Acordam os Juízes do Tribunal de Segunda Instância da RAEM:
I) RELATÓRIO
Nos autos de execução movida pela exequente C contra a executada a Empresa Hoteleira de D, Limitada, foi penhorado, entre outros, um bem imóvel.
A dada altura, veio a sociedade A Holdings Limited (sociedade comercial, doravante designada por “recorrente”) alegar que foi celebrado um contrato de cessão de créditos com a exequente, em relação a todos os créditos e direitos por ela reclamados nos autos de execução, requerendo a habilitação processual de cessionário na posição da exequente.
Mas o pedido foi indeferido pelo juiz de primeira instância.
Inconformada, recorreu a recorrente jurisdicionalmente para este TSI, em cujas alegações formulou as seguintes conclusões:
     “a. A Recorrente considera que foram violadas normas jurídicas e foram incorrectamente julgados os pressupostos de factos que fundamentam o indeferimento da habilitação.
     b. Em 19 de Maio de 2010, foi celebrado um contrato de cessão de créditos entre a Exequente nos autos do Proc. n.º CV3-12-0108-CEO, e a Recorrente, em relação aos todos os créditos e direitos reclamados nestes autos, incluindo a penhora registada na Conservatória do Registo Predial, tendo a Recorrente pago à cedente, na mesma data o preço estipulado para a cessão.
     c.
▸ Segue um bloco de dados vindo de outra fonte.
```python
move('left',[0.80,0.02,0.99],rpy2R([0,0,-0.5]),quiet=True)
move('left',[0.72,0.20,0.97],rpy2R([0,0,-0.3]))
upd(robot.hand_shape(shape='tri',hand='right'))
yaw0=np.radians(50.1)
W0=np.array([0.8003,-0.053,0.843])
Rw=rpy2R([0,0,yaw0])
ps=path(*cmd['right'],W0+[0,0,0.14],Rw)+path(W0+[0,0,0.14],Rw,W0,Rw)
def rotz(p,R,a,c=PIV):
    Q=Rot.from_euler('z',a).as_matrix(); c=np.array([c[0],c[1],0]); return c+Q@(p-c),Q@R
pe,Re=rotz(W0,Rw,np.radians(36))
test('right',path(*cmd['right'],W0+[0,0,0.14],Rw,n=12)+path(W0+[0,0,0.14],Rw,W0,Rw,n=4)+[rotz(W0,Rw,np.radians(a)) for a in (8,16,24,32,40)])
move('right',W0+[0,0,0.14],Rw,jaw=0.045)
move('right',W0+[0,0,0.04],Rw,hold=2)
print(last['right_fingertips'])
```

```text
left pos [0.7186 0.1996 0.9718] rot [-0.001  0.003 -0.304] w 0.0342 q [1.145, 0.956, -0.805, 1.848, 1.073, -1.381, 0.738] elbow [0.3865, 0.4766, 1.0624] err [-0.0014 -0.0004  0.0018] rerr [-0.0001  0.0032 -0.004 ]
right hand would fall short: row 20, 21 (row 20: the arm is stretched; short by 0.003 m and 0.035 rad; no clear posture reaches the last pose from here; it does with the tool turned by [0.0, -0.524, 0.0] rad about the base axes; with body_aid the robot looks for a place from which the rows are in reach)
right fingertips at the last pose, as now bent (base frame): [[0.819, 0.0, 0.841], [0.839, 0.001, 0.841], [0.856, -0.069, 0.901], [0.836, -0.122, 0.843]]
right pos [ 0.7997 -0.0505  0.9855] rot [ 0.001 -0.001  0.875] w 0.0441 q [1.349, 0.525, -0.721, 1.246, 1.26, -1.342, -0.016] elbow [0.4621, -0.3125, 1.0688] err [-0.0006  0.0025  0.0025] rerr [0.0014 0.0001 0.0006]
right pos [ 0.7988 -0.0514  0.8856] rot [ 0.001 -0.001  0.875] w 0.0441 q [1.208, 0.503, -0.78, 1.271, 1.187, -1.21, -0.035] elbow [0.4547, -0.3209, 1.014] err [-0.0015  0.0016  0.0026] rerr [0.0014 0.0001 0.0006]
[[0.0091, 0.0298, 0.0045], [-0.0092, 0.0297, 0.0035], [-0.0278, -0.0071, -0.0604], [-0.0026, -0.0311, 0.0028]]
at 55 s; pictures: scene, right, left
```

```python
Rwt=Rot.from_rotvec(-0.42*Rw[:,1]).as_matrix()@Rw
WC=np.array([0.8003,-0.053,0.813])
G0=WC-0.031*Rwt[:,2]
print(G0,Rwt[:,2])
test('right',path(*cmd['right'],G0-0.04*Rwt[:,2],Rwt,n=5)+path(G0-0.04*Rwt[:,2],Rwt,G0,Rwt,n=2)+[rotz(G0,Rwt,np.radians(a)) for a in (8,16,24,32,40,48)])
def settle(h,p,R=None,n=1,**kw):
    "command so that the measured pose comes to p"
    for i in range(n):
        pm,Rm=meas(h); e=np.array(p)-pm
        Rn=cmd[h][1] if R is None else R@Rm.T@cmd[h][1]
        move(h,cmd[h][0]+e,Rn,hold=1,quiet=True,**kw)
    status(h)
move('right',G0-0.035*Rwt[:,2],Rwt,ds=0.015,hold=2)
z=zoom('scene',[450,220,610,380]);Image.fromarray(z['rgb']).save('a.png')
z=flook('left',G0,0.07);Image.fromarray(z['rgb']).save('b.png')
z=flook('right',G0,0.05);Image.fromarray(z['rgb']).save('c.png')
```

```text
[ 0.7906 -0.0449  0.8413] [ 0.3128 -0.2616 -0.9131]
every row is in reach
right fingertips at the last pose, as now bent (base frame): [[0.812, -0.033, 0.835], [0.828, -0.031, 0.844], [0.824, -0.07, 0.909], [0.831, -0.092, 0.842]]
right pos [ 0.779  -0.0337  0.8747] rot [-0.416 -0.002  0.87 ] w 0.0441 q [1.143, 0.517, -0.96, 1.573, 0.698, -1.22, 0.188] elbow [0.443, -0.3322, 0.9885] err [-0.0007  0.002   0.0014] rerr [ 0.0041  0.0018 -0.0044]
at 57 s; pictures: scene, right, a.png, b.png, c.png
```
A cessão de créditos e a consequente habilitação judicial se tornou imperiosa para a Recorrente, uma vez que a inscrição n.º ... da penhora do imóvel a favor da Exequente, na Conservatória do Registo Predial, é de 16/04/2013, ou seja é anterior ao registo da hipoteca constituída a seu favor para garantia do empréstimo que concedeu à Executada e da consequente dação em cumprimento daquela dívida, além de que existem outros credores da executada.
     d. Em 21 de Maio de 2020, a Exequente requereu a fls. 860 dos autos principais o levantamento da penhora a seu favor, por lhe ter sido pago o valor do seu crédito por terceiro.
     e. Foi elaborada a conta a fls. 873 daqueles autos e foram pagas as custas do processo pela Executada em 09/09/2020, a fls. 880.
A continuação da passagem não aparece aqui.